"The Time Complex"
1st Yerevan Biennial
Online edition 2020
Curated by Lorenzo Fusi
The Time Complex
"The basic thesis of the post-contemporary is that time is changing. We are not just living in a new time or accelerated time, but time itself—the direction of time—has changed. We no longer have a linear time, in the sense of the past being followed by the present and then the future. It’s rather the other way around: the future happens before the present, time arrives from the future."
Armen Avanessian
So the Austrian philosopher of Armenian descent Armen Avanessian summarises the shifting paradigm of time in his formulation of the ‘post-contemporary’ – part of the prologue to The Time Complex: Post-Contemporary. This is a new era in which time moves fluidly, in a non-hierarchical order, and where there is no obvious progression from a before, to a during and an after in historical terms. Fluidity is a queer attribute or attitude. It indicates the power, intention or will to escape categorisations, thus eluding crystallising definitions. This fluidity should be considered an action, a revolutionary act, and not just a simple inert feature. It is a militant transformational tool.

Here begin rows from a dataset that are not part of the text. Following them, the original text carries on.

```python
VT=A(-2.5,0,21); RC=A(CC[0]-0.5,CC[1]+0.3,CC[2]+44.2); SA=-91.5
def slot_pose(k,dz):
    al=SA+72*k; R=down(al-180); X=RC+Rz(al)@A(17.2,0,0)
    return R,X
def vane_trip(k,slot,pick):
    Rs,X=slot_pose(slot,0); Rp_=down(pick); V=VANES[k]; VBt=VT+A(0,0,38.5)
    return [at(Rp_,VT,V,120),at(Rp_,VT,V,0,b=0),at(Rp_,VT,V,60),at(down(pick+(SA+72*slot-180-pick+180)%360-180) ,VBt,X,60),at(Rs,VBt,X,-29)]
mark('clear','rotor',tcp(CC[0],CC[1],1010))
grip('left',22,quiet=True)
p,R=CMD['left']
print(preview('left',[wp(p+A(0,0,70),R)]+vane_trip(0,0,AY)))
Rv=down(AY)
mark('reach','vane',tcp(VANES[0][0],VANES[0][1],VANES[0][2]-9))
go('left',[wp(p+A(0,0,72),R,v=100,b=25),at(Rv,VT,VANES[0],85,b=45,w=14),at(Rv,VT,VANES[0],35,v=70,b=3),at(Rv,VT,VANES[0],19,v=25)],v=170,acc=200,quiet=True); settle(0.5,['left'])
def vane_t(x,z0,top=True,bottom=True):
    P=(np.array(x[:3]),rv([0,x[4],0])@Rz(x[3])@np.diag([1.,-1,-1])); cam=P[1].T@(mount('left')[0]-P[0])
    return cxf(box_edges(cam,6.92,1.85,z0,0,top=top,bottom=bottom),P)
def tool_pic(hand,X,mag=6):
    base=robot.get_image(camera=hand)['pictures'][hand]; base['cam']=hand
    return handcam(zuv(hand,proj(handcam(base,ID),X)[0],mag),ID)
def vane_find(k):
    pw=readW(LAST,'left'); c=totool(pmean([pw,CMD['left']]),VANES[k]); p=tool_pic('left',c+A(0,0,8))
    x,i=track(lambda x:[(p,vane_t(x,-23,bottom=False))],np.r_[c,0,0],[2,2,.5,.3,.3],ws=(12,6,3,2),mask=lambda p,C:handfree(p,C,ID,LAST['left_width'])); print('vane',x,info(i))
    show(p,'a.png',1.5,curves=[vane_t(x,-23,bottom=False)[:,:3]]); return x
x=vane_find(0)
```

Paraphrasing Boris Groys, one could say that “to get access to the flow, time (the form, in the original text) must be made fluid – it cannot become fluid by itself. And that is the reason for modern artistic revolutions.” In keeping, The Time Complex (the exhibition) is an investigation of the radical use of time in contemporary art that highlights the strategies and methodologies adopted by artists for imagining future scenarios, revisiting contested histories, creating unexpected narratives and correlations and unveiling untold stories.

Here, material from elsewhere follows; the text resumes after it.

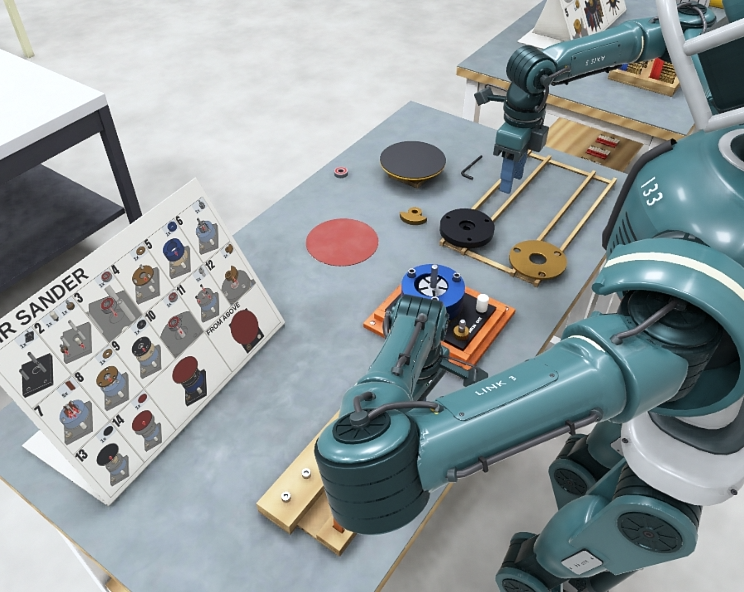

Time in flux, anarchically inhabiting different tenses and geopolitical contexts, is something that artists have intuitively worked on and experimented with for some time now. Their research amply precedes any attempt at philosophical theorisation. This should come as no surprise, as artists are notoriously visionaries – if not The Visionaries par excellence – as well as being storytellers. They often predict the “not-yet”, to quote artist Jeanne van Heeswijk, formulating possibilities and hypotheses for that which is in the process of becoming. Furthermore, art can create anachronic loopholes and punctuations in the progression of time. These time suspensions have been poetically described by the American minimal sculptor and pioneer of conceptual art, Douglas Huebler, who, in 1972, summarised the experience of art in a text piece: FOR THE ENTIRE TIME THAT THE READER READS THESE WORDS HE, OR SHE WILL EXIST FREE FROM HISTORY. And history, as Winston Churchill put it, is generally kind only to the winners, because they are the ones who ultimately write it.
The Time Complex exhibition brings together artists from all over the world whose practices challenge conventional readings of time, and ultimately question its linearity. Frequently, they do so by confronting or mimicking disciplines and sciences created for measuring or categorising time according to a logic of Progress (ie archaeology, art history, anthropology), a Western notion often used as a colonial tool for pursuing either cultural dominion or assimilation. In some cases, the artists included in the show imagine futures – as seen from the present or the past – as an act of resistance and a call for emancipation. They imagine the future as an actualisation of the present, as per the case of the many ethno-futurisms that are reconfiguring the way we look at history entirely.
Participating artists:
John Akomfrah, Maria Antelman, Armen Avanessian, Sonia Balassanian, Neïl Beloufa, Cécilia Bengolea, Nuotama Bodomo, Sofia Borges, Benji Boyadgian, Catalina Bucos, Vivian Caccuri & Gustavo von Ha, Chloé Galibert-Laîné, Ryan Gander, Anton Ginzburg, Igor Grubić, Joana Hadjithomas & Khalil Joreige, Kiluanji Kia Henda, Evan Ifekoya and Hannah Catherine Jones, Yael Kanarek, Keiken, Karen Khachaturov, Oliver Laric, Lawrence Lek, Eva & Franco Mattes, Josephine Meckseper, Karén Mirzoyan, Carlos Motta in collaboration with Tavia Nyong'o and other artists, Bahar Noorizadeh, Mikael Owunna, Alexis Peskine, Angelo Plessas, Donald Rodney, Athi-Patra Ruga, Walid Siti, Skawennati, Suzanne Treister, Panos Tsagaris, YOUNG-HAE CHANG HEAVY INDUSTRIES.
“Clothed with the Sun” 2016
"Clothed with the Sun" is a mesmerizing video work by Panos Tsagaris, created by filming 24-carat gold dust as it gently floats through the air with an organic, undulating pace and rhythm, where time seems to flow naturally and without haste. For the artist, each golden particle symbolizes the divine spark that exists in the core of each one of us. Even though we may often feel like we roam aimlessly on our own through life, it is Tsagaris’ assertion that we are in fact part of this cosmic ocean of light, and thus are never truly alone. By recognizing this innate interconnectedness between all beings, perhaps we can then truly appreciate our shared humanity. The alchemic qualities of gold are historically well-known to artists, who have often used it in relation to ideas of power and the world’s economies.